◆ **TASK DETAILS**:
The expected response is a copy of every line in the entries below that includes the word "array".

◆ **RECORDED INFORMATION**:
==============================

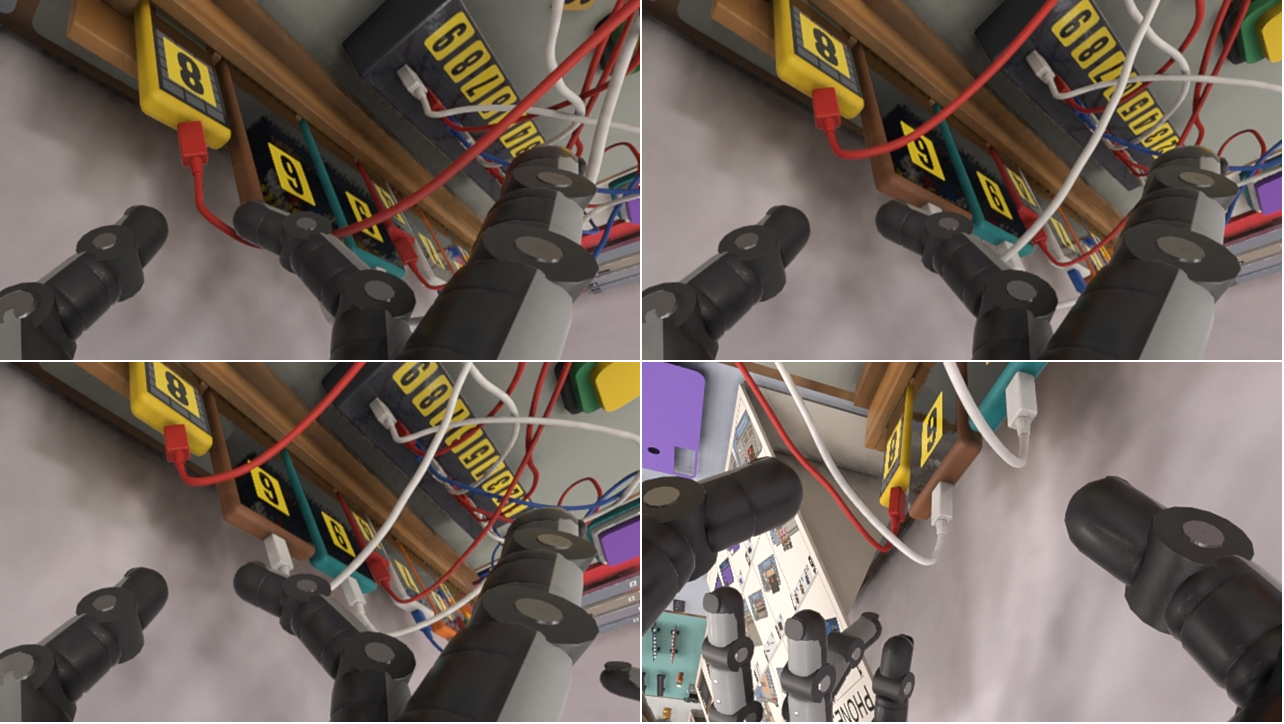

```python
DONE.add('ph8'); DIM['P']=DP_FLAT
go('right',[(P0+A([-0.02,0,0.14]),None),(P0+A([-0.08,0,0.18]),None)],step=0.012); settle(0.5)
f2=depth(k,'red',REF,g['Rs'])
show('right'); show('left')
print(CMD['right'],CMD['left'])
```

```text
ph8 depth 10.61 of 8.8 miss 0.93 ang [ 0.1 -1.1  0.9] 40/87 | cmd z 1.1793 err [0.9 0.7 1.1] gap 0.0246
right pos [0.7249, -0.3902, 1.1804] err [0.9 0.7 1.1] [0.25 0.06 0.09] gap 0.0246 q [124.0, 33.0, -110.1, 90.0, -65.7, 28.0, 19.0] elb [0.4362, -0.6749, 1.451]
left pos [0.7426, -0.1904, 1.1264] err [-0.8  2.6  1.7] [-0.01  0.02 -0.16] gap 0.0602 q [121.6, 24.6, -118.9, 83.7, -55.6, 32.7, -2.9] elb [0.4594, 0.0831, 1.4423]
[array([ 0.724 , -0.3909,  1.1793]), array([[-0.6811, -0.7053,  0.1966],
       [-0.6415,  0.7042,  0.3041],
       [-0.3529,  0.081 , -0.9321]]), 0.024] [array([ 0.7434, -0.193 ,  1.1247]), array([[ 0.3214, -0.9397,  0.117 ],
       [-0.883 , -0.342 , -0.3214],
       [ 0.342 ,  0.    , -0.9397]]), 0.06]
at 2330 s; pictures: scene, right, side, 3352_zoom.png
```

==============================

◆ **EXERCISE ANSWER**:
[array([ 0.724 , -0.3909,  1.1793]), array([[-0.6811, -0.7053,  0.1966],
       [-0.3529,  0.081 , -0.9321]]), 0.024] [array([ 0.7434, -0.193 ,  1.1247]), array([[ 0.3214, -0.9397,  0.117 ],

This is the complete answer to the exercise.